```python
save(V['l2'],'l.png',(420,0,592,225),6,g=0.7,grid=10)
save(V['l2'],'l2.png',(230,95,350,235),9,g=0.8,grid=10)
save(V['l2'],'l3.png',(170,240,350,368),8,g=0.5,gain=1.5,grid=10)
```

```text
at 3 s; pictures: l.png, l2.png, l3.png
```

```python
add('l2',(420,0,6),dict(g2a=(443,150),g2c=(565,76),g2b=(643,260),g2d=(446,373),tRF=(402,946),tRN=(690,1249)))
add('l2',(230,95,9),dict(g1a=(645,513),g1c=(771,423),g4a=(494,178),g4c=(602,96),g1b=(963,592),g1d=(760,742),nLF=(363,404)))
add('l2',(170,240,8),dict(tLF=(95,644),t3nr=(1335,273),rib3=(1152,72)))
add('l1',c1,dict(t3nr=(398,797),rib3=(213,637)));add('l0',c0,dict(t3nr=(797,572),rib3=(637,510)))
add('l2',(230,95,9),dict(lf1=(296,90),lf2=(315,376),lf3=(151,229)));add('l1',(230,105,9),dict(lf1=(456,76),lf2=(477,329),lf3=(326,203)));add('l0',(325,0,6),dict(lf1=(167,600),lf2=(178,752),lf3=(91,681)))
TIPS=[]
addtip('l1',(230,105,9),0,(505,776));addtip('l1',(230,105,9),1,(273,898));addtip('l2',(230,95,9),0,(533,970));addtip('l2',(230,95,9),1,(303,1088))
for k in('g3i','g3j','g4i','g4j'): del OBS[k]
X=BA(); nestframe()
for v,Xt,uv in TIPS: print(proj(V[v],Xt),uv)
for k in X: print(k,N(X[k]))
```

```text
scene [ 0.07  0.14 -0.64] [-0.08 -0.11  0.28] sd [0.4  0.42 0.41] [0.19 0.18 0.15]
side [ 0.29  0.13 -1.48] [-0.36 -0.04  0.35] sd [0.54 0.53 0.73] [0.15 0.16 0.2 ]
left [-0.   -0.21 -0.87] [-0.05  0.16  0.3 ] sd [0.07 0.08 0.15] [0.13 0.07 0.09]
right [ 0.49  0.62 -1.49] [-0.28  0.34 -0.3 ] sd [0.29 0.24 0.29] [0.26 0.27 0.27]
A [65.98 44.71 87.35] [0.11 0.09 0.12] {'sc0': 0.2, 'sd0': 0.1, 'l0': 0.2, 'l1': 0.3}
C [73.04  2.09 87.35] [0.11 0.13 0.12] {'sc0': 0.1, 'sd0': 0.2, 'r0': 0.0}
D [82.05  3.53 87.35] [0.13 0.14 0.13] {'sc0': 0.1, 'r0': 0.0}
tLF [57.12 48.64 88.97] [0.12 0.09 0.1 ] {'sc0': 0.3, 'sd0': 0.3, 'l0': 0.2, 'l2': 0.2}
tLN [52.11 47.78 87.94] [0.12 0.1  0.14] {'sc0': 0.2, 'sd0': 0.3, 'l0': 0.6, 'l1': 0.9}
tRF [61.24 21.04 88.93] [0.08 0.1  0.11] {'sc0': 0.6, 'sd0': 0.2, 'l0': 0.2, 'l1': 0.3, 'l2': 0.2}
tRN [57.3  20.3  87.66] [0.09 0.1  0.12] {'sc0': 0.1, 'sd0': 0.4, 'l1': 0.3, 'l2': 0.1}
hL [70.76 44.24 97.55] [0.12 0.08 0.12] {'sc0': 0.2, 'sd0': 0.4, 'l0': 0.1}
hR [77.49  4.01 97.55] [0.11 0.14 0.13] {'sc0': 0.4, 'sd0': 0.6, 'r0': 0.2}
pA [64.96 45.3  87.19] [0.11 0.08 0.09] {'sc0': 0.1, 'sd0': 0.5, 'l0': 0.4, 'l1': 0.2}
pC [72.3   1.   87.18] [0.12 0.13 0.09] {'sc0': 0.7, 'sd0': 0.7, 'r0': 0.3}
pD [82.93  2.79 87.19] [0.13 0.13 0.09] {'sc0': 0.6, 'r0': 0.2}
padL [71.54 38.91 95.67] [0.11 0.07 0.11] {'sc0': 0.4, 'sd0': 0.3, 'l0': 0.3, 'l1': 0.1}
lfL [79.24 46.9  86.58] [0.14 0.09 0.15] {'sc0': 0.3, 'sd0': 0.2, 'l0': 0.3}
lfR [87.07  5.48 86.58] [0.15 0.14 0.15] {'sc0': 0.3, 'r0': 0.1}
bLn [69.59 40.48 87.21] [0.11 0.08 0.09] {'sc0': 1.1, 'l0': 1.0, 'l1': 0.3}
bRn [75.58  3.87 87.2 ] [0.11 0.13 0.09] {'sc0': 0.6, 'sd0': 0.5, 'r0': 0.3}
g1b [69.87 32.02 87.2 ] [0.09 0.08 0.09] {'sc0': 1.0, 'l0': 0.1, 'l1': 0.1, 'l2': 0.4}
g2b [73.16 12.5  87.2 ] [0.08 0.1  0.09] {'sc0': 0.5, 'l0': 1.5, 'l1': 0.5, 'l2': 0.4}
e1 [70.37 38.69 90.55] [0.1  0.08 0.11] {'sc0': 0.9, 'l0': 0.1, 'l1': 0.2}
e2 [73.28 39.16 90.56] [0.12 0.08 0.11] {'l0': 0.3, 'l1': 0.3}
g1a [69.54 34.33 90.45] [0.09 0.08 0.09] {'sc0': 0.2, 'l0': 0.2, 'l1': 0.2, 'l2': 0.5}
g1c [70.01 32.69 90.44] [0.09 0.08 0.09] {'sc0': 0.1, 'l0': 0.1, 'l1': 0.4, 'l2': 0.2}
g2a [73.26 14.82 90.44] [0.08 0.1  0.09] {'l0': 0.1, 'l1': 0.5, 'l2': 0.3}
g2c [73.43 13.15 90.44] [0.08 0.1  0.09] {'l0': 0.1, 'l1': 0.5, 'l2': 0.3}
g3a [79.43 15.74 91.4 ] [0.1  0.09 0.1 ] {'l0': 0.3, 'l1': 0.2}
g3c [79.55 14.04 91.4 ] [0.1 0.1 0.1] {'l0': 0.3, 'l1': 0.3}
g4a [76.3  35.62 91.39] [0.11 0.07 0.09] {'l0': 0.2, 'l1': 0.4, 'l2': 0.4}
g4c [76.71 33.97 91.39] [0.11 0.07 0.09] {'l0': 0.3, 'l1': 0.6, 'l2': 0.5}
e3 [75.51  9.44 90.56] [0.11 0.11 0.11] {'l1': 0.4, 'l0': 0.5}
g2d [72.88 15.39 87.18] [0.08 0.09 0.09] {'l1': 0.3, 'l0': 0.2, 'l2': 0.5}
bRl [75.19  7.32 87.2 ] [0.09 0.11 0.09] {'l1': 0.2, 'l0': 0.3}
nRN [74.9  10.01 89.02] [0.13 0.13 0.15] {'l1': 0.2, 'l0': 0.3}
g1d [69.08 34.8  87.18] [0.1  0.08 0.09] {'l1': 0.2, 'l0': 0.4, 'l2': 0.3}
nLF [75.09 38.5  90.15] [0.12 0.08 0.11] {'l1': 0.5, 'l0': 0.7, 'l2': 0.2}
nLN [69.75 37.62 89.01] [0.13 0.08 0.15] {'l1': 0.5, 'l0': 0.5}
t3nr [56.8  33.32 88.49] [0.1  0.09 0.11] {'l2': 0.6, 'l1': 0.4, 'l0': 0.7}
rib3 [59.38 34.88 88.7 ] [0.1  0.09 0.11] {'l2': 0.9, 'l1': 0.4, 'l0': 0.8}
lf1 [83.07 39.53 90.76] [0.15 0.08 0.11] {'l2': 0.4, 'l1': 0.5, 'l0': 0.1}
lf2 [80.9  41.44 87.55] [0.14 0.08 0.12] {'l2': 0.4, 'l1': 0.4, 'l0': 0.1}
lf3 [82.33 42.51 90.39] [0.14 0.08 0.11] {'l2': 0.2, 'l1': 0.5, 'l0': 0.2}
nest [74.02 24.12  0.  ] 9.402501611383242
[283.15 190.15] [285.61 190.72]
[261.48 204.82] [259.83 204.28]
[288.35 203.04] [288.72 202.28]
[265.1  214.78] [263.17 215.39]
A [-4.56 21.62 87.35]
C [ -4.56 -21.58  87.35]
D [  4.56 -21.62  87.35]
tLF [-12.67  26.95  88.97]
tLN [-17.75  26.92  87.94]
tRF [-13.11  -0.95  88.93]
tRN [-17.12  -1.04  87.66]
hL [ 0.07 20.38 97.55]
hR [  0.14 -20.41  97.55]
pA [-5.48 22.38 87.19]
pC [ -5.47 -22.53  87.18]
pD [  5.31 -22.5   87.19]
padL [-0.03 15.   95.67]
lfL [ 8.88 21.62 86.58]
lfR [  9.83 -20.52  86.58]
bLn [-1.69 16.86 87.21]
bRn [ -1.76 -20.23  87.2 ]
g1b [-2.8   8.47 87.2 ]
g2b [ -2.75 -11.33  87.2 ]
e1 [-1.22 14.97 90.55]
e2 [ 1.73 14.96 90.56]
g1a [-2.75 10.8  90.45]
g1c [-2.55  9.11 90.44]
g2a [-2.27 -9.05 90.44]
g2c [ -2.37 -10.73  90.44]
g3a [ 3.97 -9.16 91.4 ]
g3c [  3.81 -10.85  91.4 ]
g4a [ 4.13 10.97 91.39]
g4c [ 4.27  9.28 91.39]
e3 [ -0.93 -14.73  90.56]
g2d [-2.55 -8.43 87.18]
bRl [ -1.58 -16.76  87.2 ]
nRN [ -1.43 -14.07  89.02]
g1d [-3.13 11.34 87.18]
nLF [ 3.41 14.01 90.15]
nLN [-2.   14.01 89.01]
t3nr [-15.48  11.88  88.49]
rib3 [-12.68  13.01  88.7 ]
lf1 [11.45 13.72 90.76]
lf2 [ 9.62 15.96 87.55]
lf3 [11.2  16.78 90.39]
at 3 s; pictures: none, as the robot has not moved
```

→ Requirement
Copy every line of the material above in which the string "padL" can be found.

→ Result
padL [71.54 38.91 95.67] [0.11 0.07 0.11] {'sc0': 0.4, 'sd0': 0.3, 'l0': 0.3, 'l1': 0.1}
padL [-0.03 15.   95.67]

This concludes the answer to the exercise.